In response to Howard Penn's complaint that multiplechoice exams confound the material we wish to teach with a lot of other testtaking skills, and encourage teachers to teach to the exam:
The Japanese exams which I believe are roughly equivalent to SAT exams in the US, seem to represent a good solution. A sample was reprinted in FOCUS about a year ago. In essence, each answer consists of a template with a number of blanks. For instance, one common format had a fraction with two blanks in the numerator and two in the denominator, and one blank in front. The students answered the question by filling in one bubble from a row for each of the blanks, indicating a digit for the first four I mentioned, and a plus or minus sign for the blank in front. This format preserves the ease of computer grading which is the only virtue of multiplechoice exams, while reducing the level of information provided by the form of the answer to the point where students really cannot work toward the answer.

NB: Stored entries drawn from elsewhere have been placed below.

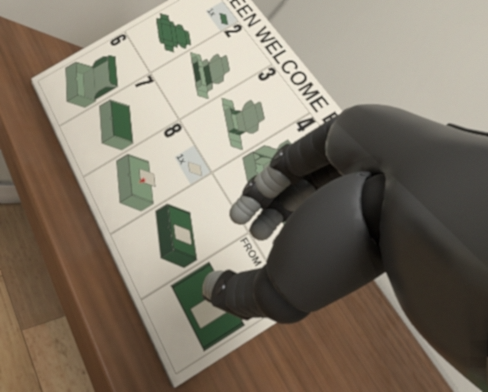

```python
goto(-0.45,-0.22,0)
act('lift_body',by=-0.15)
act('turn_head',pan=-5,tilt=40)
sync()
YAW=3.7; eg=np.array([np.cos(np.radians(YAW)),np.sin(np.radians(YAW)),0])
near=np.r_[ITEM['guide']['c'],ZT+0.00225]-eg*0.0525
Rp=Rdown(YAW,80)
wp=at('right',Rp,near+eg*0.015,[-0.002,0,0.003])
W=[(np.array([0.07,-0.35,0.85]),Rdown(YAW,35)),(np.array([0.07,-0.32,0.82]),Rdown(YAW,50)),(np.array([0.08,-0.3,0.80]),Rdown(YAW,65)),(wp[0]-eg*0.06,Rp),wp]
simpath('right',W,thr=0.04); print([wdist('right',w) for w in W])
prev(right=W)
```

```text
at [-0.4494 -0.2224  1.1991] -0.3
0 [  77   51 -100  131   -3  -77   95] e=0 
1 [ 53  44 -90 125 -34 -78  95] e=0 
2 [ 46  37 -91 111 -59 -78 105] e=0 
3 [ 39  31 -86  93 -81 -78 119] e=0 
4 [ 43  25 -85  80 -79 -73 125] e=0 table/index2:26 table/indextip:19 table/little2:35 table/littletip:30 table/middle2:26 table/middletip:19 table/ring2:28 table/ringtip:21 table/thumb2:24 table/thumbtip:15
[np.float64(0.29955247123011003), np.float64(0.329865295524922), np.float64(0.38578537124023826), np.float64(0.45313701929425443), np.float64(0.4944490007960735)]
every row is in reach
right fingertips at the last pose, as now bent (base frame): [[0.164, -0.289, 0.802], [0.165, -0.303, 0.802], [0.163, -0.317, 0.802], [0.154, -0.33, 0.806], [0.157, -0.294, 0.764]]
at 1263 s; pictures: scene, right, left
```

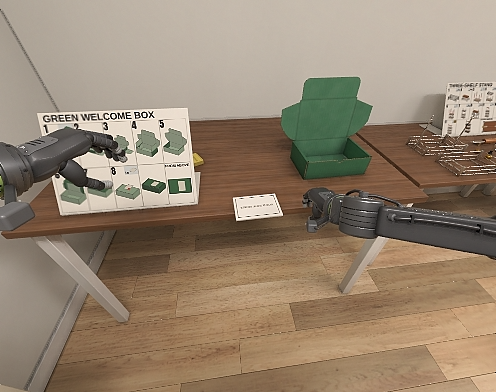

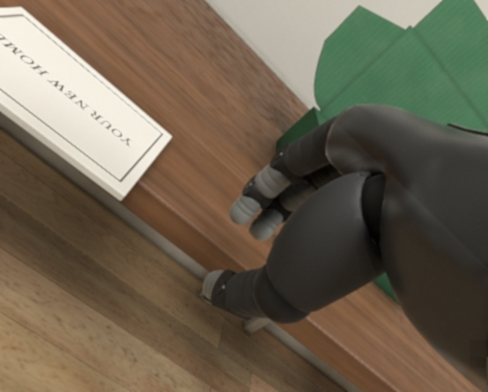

The questions I recall all had answers which were numbers. It may or may not be difficult to adapt this format to suit the questions we ask in a calculus class. The coefficients and exponents of a polynomial are easy to code in this fashion, if we are willing to reveal that the solution is a polynomial (which seems a minor concession). On the other hand, if we ask students to solve a differential equation, we certainly would not want to reveal the form of the answer. One workaround might be to ask the students to evaluate their solutions at a particular point, rather than give the function.
One of the root questions here is what are we trying to teach. The simplistic view of the reform effort is that the "old" courses sought to teach students to solve equations, evaluate derivatives, and to answer other clearlyposed questions, while the "new" courses try to teach students to think, and focus on such "higherlevel" activities as mathematical modelling and the verbal communication of results. Of, course, both kinds of learning are necessary, and some amount of rote learning is, in my opinion, a prerequisite for creative work. A difficulty arises when we try to test both kinds of learning in compatible ways. I am unwilling to let exceptional performance at the computation of integrals substitute for any understanding whatsoever of what integrals means. And viceversa. Yet this is what we do if we give an exam in which both kinds of learning are awarded points, and those points are then added together.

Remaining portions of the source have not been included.